Certain pathogens such as BHV-1, BHV-4, VSV, H. somnus and U. diversum, which are firmly attached to the ZP, cannot be removed by washing alone. Hence, other treatments aiming for the inactivation or dislodging of the agent have been explored. Among them, the use of trypsin and antibiotics are the most widely recognized and are currently recommended by the IETS and the OIE. The treatment of embryos with trypsin is usually intercalated with the 10 washes with dPBS. It has been shown to be effective for inactivating or removing BHV-1, BHV-4 and VSV.24,25 On the other hand, pathogens such as H. somnus, U. diversum and Mycoplasma are not removed by trypsin treatment.21

Washing IVP embryos is beneficial in reducing the number of infectious particles that can be present in the fluids used for IVM, IVF or IVC but it is not totally effective. Pathogens such BHV-1 become firmly attached to the ZP of IVP embryos and cannot effectively be removed by washing alone or with trypsin treatment.25 Therefore, the recommended IETS protocol for removing certain pathogens from in vivo produced embryos may not be adequate in the case of IVP embryos.

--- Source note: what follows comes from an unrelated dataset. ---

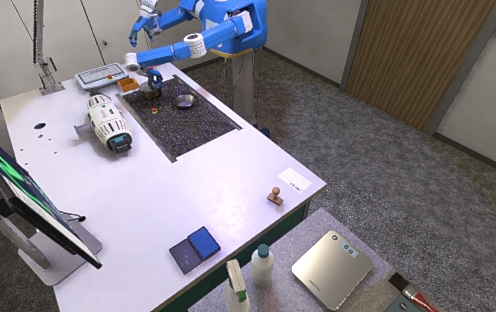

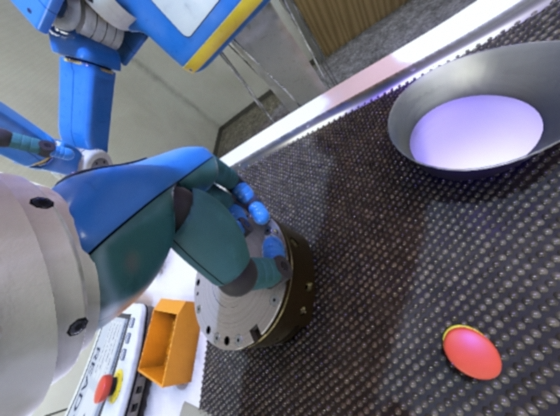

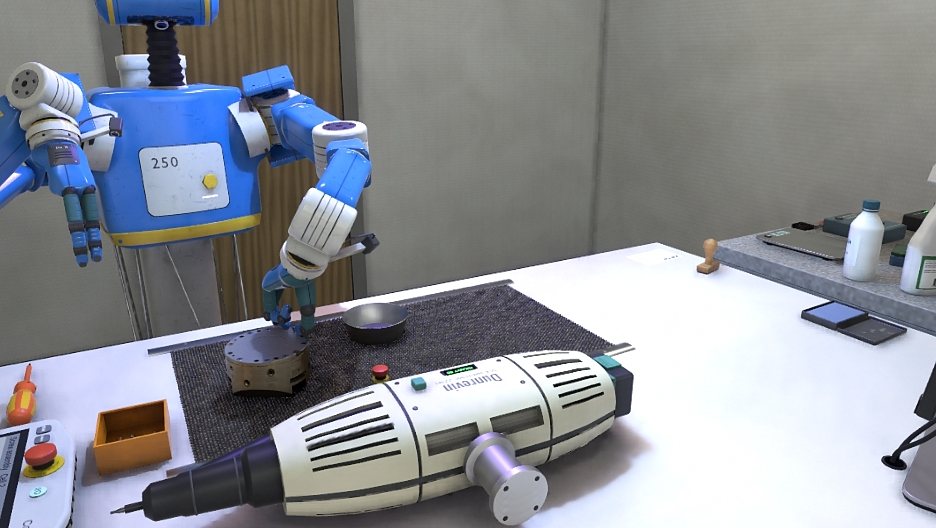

The use of antibiotics in the flushing and holding media, can effectively eliminate pathogens such as H. somnus from bovine embryos. Preimplantation bovine embryos were exposed in vitro to H. somnus to determine the effect of H. somnus on in vitro embryonic development. After exposure to H. somnus and before washing, some of the ZP intact embryos were held in antibiotic containing medium. H. somnus was not recovered from any of the 32 antibiotic-treated embryos. The coculture system was not compatible with normal embryonic development, and all embryos had begun to degenerate by the end of the 18-hour exposure period.15 This evidence supports the use of broad spectrum antibiotics not only to control bacterial contamination but also infectious bacterial diseases that can be transmitted from one animal to another. In any given situation, bacteria have to be sensitive to the antibiotics present in the media, which is not always the case.

The use of antisera to inactivate a particular pathogen has also been reported. Monoclonal antibodies were successfully used to inactivate BHV-1 from oocytes exposed during IVM. This procedure yielded 88% of the embryos free of the virus whereas all the controls were positive.26

Antibodies could also be present in animal products used during ET procedures as well as during the in vitro production of embryos. Although this may be an inconvenience in the detection of positively infected samples by serological status, it may be advantageous due to the potential in inactivating pathogens. In one study, BVDV antibodies were found in serum used in IVM and IVC but not in another media. Unfortunately, the virus persisted in the system despite the presence of neutralizing antibody in the maturation and culture media, and both washing and trypsin treatment were ineffective for removal of the virus.27

Chen and Wrathal, reviewed other possible treatments that could remove a pathogen from its attachment to the ZP. The use of detergents or other enzymes such as glycosidase could potentially dislodge pathogens from the ZP without harming the embryo. Similarly, substances such as alpha-mannoside that can affect viral glycoproteins, or lectins that can block the binding sites of the glycosylated surfaces of the virions or the ZP, could be explored.

Conclusion

In vivo produced embryos can be effectively treated for the removal of pathogens if the IETS protocol is followed. This means that embryos can be used in embryo transfer programs both within a country and between countries with relatively low risk of disease transmission. On the other hand, there is no approved treatment that effectively eliminates pathogens from the ZP of In Vitro Produced embryos and further work is needed to assess the effectiveness of other alternative treatments as well as the effect that such treatments may have on embryo and fetal viability.

Acknowledgements

None

Conflict of interest

The author declares there is no conflict of interest.